换季了,把冬季的穿戴束之高搁,把夏季的衣服抖露出来,该洗的洗,该熨的熨。现在的衣服真是太多了,一季的衣服多的让我难以想像,儿子的,丈夫的,我自己的,有的就像没见过一样,这样说也许有点夸张,反正有的衣服一季也没穿过几回,是真的。
不穿的没地方放,扔了又可惜,老家干活时穿衣服不讲究,不如运回去。
把所有的衣服整理一下,自己吓了一大跳,两大包子包好的衣服足有一百斤重。想打个电话叫他们来取,又觉得实在不好拿,叫来一辆出租车。
我和丈夫把两个包抬到楼下,把里边的衣服掏出来,塞进车后箱里,再返回楼上。把活动衣柜里要淘汰的冬季服装包住,其中,还有一件皮大衣。
最后,在楼下的储藏室里,又拖出两袋子鞋,有大人的,有小孩的;有换季的,有小的,也有用鞋盒子装着新崭崭的。
载着旧衣服的汽车驶入小村庄,家里人高兴地挑着拣着,好不热闹。
去年的老人节我给公公婆婆买了一个熨斗,可从来没见他们用过。
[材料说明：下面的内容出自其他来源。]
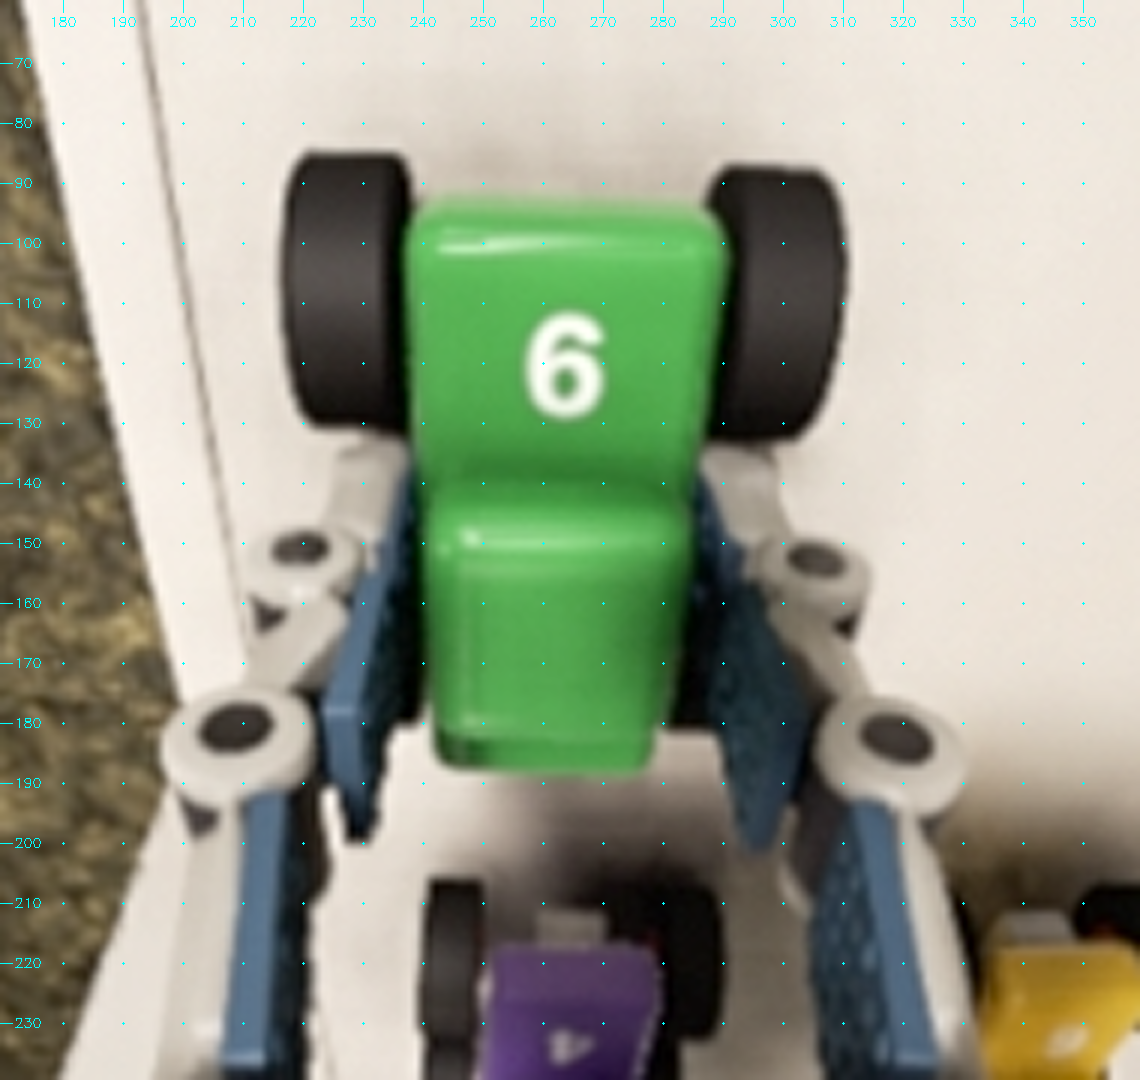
这次我说把送回来的衣服熨熨。婆婆把熨斗拿出来,我一看还是新的。熨好了一些衣服后,婆婆把公公正穿的衣服拿出来,我一看,皱得没法熨,火一下子就上来了,冲婆婆喊:“这衣服还能穿?”
婆婆一下被我吓着了,也不知该说什么好,站在那儿愣住了。我也觉得语气太重了,可说出的话如覆水难收,我接过衣服,对婆婆说:“弟妹不是才给俺爸买了一件新衬衣吗?咋不穿呢?”
婆婆这才缓过神来,说:“你爸不穿哪,他说你们挣钱都不容易,穿着心里不舒坦。”
眼看就要麦收了,我们怕公公婆婆再下地去帮忙,一再劝他们到我家去住一段,他们手一挥说:“别操心俺俩的事了,你们各自一家过得怪好,我们就好过了。”
要回去了,一时找不到公公,谁知他去地里找青麦了,要给我们弄点燎麦回去带给儿子的表姐。丈夫一再说不拿,说回去没法燎,没有炉子。婆婆就默默地把柴火点燃,麦燎着了,黑呼呼的麦穗热辣辣的,我看着就扎手,别说刚燎出来那个热了,婆婆像没事似的,把麦穗放入簸箕,用手搓来搓去,手一下子变得黑了,麦穗变成了空的,麦粒掉下来了,白生生的,一粒粒,像白嫩嫩的胖娃娃。看着这些胖娃娃,婆婆心里,肯定就像看到了我们,而我们又能看到什么?